En troisième lieu, M. A… conteste l’appréciation portée par le collège des médecins de l’OFII qui est lui est défavorable dans son avis du 16 décembre 2025 et produit à cet effet un avis médical du 1er août 2024 du Dr C… du centre de cardiologie d’Amboise concluant à une oppression thoracique pendant le test d’effort et du Dr D… du 31 janvier 2026, médecin généraliste, concluant à un examen dans les limites de la normale, un certificat du 18 février 2025 du Dr. A. Benjelloun concluant à une discopathie L5-S1, accompagnés de deux certificats médicaux des 1er juillet et 16 octobre 2025 établissant qu’il souffre en raison de son diabète insulino-dépendant d’une lésion de la rétine et d’un œdème maculaire diabétique à l’œil gauche. Toutefois, les problèmes de santé de M. A… ne sont pas contestés, ni par le préfet de Loir-et-Cher, ni par le collège des médecins de l’OFII, mais il ne conteste ni n’apporte pas le moindre élément de nature à établir qu’il ne pourrait pas bénéficier effectivement d’un traitement approprié dans son pays d’origine. Ce moyen qui n’est assorti d’aucun fait susceptible de venir à son soutien ni de précisions doit dès lors être écarté.

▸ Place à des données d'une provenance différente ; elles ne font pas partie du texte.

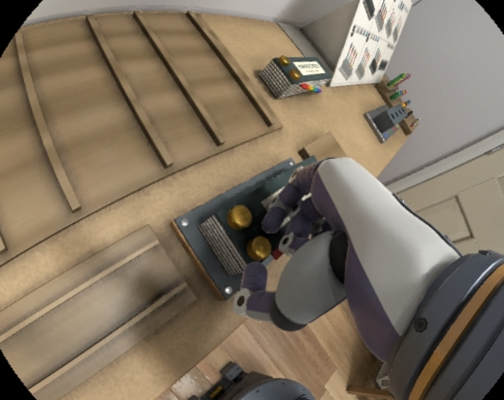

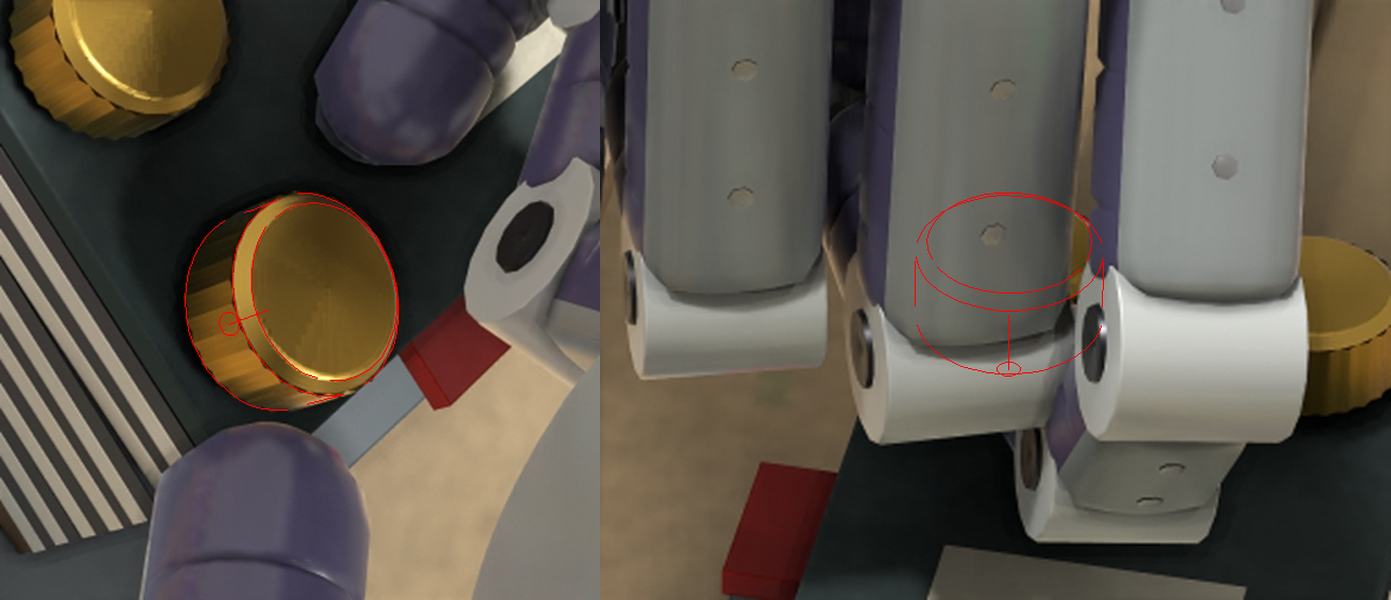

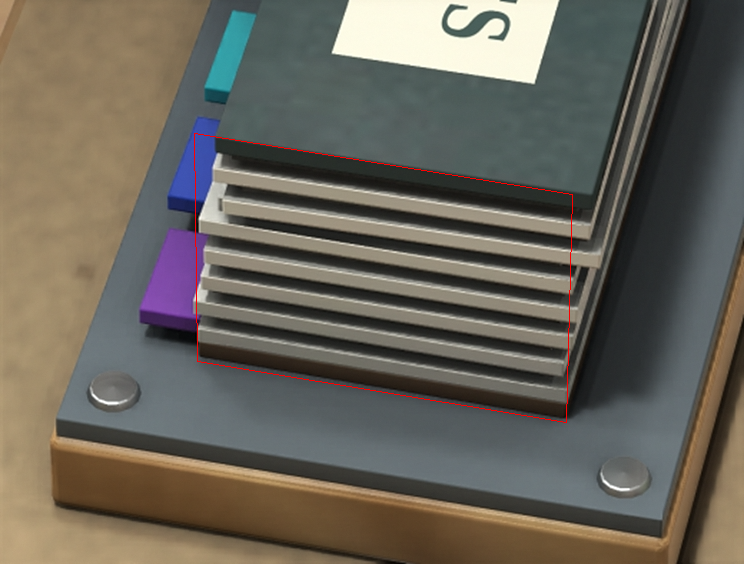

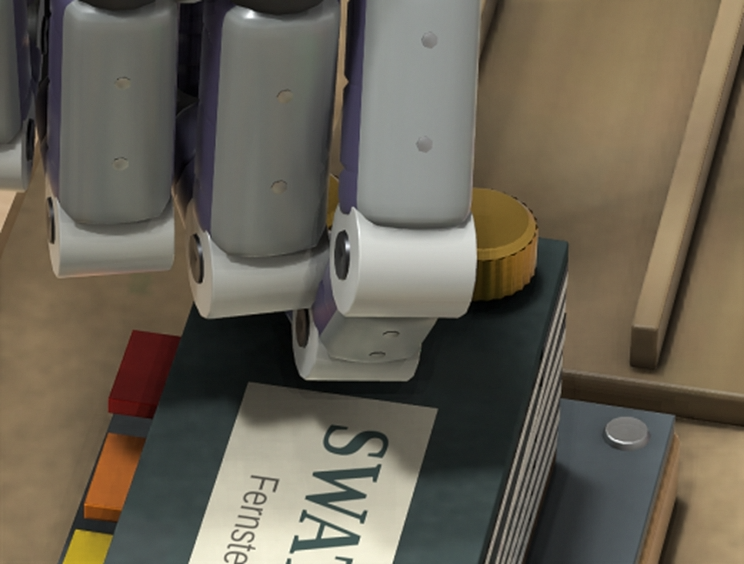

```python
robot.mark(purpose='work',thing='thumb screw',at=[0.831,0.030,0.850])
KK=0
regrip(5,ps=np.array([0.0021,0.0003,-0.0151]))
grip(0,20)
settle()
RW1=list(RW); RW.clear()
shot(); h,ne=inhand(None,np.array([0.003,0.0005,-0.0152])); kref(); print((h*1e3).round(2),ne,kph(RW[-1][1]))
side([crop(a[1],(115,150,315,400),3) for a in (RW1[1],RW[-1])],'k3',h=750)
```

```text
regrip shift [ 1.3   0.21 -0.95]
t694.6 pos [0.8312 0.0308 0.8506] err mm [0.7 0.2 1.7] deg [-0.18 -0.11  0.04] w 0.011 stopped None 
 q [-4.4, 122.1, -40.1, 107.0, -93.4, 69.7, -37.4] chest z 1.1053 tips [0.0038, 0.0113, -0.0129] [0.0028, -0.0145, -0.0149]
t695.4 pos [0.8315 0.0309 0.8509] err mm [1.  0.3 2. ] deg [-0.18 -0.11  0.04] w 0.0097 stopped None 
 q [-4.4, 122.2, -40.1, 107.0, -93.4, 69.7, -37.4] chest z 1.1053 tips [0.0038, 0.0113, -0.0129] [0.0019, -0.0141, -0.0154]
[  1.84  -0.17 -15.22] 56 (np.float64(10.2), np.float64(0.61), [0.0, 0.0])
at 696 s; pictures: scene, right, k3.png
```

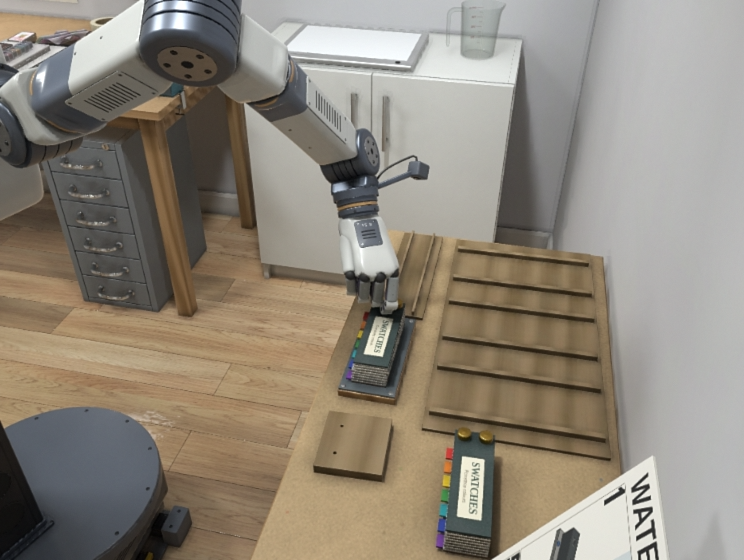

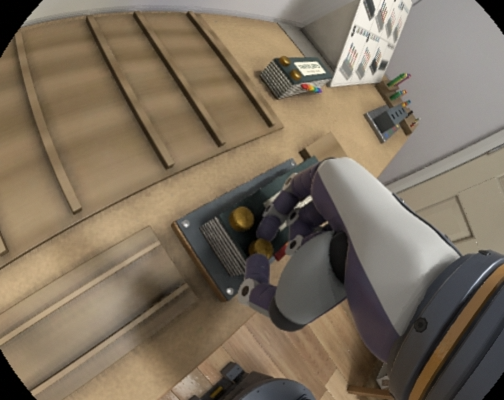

En quatrième et dernier lieu, aux termes de l’article 3 de la convention européenne de sauvegarde des droits de l’homme et des libertés fondamentales : « Nul ne peut être soumis à la torture ni à des peines ou des traitements inhumains ou dégradants ». L’article L. 721-4 du code de l’entrée et du séjour des étrangers et du droit d’asile dispose : « Un étranger ne peut être éloigné à destination d’un pays s’il établit que sa vie ou sa liberté y sont menacées ou qu’il y est exposé à des traitements contraires aux stipulations de l’article 3 de la Convention européenne de sauvegarde des droits de l’homme et des libertés fondamentales du 4 novembre 1950. ». Si M. A… soutient souffrir de problèmes cardiaques et d’un œdème maculaire, il n’apporte cependant pas le moindre élément au soutien de ce moyen de nature à établir, au moins par un commencement de preuves, qu’il risquerait d’être soumis à un traitement dégradant ou inhumain en cas de retour en Angola en raison de défaut de prise en charge médicale. Aussi ce moyen qui n’est ni assorti de précision, ni de pièces en ce sens doit-il aussi être écarté.
Il résulte de tout ce qui précède que les conclusions à fin d’annulation présentées par M. A… doivent être rejetées sur le fondement des dispositions précitées de l’article R. 222-1, 7° du code de justice administrative.
Sur les frais liés au litige :
Les dispositions de l’article L. 761-1 du code de justice administrative font obstacle à ce que soit mis à la charge de l’État, qui n’est pas la partie perdante dans la présente instance, la somme demandée par M. A… au titre des frais exposés par lui et non compris dans les dépens.
O R D O N N E :
Article 1er : La requête de M. A… est rejetée.
Article 2 : La présente ordonnance sera notifiée à M. B… A….
Copie en sera adressée pour information au préfet de Loir-et-Cher.
Fait à Orléans, le 27 mai 2026.
Le président de la 5e Chambre,
Samuel DELIANCOURT
La République mande et ordonne au préfet de Loir-et-Cher en ce qui le concerne ou à tous commissaires de justice à ce requis en ce qui concerne les voies de droit commun contre les parties privées, de pourvoir à l’exécution de la présente décision.